Why “Soft Skills” Are Actually the Hardest Skills in Business
For years, skills like communication, empathy, listening, and trust-building have been grouped under the label “soft skills.” While well-intentioned, that label has quietly undermined their importance.
In practice, these skills are often treated as secondary to technical expertise — nice to have, but not essential. Yet in today’s workplaces, they are increasingly the difference between organizations that merely function and those that truly perform.
It may be time to retire the term soft skills altogether and recognize these capabilities for what they are: human skills — and powerful drivers of business outcomes.

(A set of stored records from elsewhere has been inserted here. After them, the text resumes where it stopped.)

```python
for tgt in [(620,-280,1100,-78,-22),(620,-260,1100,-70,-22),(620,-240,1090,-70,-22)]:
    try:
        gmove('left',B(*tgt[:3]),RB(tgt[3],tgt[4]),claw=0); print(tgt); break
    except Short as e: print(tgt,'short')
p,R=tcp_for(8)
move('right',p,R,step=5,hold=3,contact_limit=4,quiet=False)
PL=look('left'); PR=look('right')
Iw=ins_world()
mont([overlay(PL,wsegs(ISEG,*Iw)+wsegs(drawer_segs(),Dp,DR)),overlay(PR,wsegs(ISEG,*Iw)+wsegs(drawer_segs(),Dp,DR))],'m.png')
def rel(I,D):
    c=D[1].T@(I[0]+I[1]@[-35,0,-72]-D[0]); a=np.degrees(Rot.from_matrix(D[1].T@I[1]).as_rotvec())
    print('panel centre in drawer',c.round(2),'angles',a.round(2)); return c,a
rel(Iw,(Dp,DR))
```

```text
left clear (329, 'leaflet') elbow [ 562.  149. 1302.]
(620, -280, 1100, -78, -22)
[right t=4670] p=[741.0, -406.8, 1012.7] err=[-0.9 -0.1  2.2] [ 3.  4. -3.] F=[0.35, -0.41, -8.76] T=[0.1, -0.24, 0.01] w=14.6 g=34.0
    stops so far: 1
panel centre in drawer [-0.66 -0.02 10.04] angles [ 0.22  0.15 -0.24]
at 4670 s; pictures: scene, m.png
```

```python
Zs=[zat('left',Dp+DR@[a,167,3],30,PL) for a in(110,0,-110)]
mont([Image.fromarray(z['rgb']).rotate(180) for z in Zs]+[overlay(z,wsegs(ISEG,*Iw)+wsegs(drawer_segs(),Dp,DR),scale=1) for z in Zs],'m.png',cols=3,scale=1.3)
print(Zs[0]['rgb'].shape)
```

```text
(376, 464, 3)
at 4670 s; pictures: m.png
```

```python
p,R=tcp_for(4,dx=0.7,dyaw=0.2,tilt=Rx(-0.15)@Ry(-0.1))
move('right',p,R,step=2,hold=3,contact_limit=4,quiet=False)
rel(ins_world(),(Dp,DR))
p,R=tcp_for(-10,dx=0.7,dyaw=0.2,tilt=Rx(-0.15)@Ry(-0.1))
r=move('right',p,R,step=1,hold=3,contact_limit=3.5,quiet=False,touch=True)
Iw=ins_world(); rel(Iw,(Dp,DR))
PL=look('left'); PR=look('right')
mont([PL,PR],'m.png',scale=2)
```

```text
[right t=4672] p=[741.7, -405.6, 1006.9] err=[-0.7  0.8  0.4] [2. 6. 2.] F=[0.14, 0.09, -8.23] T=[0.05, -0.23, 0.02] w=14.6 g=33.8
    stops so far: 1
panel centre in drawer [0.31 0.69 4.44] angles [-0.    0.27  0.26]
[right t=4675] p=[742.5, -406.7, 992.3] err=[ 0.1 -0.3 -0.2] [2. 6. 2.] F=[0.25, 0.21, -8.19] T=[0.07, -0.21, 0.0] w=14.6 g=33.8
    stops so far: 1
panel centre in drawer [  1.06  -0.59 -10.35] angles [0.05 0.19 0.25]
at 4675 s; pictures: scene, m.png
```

The Problem With Calling Them “Soft”
Language shapes priorities. When skills are described as soft, they are easily perceived as optional, intuitive, or less rigorous than technical competencies.
Leadership thinker Simon Sinek has long challenged this framing. In his talks and writing, he emphasizes that skills like empathy, courage, listening, and trust are not personality traits people either have or don’t have. They are learned behaviours — and often some of the hardest to develop, especially under pressure.
There is nothing soft about:
Having difficult conversations
Leading through uncertainty
Creating psychological safety
Making values-based decisions when the stakes are high
These require discipline, self-awareness, and practice. They are human skills — and they are demanding.
“Soft Skills” Are Harder Than They Look
Another misconception is that so-called soft skills are easier to learn than technical ones. In reality, many leaders find the opposite to be true.
Human skills require:
Emotional regulation
Perspective-taking
Honest self-reflection
Comfort with discomfort
Consistent practice over time
You can teach someone a new system or process relatively quickly. Teaching someone to listen without defensiveness, give feedback with care, or lead with empathy takes intention and maturity.
A widely shared Forbes article by Amy Blaschka reinforces this point, noting that “soft skills” are often misunderstood and undervalued, despite leaders citing them as essential to career success and the future of work. The article highlights a hard truth: these skills are not supplemental; they are foundational.
Why Human Skills Drive Business Performance
Human skills are not abstract ideals. They directly influence how work gets done.
Organizations with strong human skills tend to see:
Higher employee engagement
Better collaboration and decision-making
Lower turnover
Stronger leadership effectiveness
Greater adaptability during change
Trust, communication, and psychological safety determine whether teams share ideas, challenge assumptions, and learn from mistakes. Without these conditions, even the best strategies struggle to gain traction.
In other words, human skills determine whether technical expertise translates into results.
From Culture Conversation to Business Imperative
Human skills are often discussed under the umbrella of culture, which can unintentionally distance them from performance conversations. But culture is not separate from business outcomes. It is the environment in which every decision, interaction, and execution occurs.
When leaders prioritize human skills:
Conflict becomes more productive
Accountability becomes clearer
Feedback becomes more actionable
People are more willing to take responsible risks
These are not “nice” outcomes. They are competitive advantages.
A Needed Reframe
The term "soft skills" may be familiar, but it no longer reflects the realities of modern work. Reframing these capabilities as human skills better reflects their depth, difficulty, and impact.
As Simon Sinek often reminds leaders, leadership is not about being in charge — it is about taking responsibility for the people in your care. That responsibility is expressed through everyday human skills: listening, empathy, clarity, and trust.
Businesses that recognize this and invest accordingly are better equipped to perform, adapt, and endure.
Because business is human, and the skills that shape human behaviour at work are anything but soft.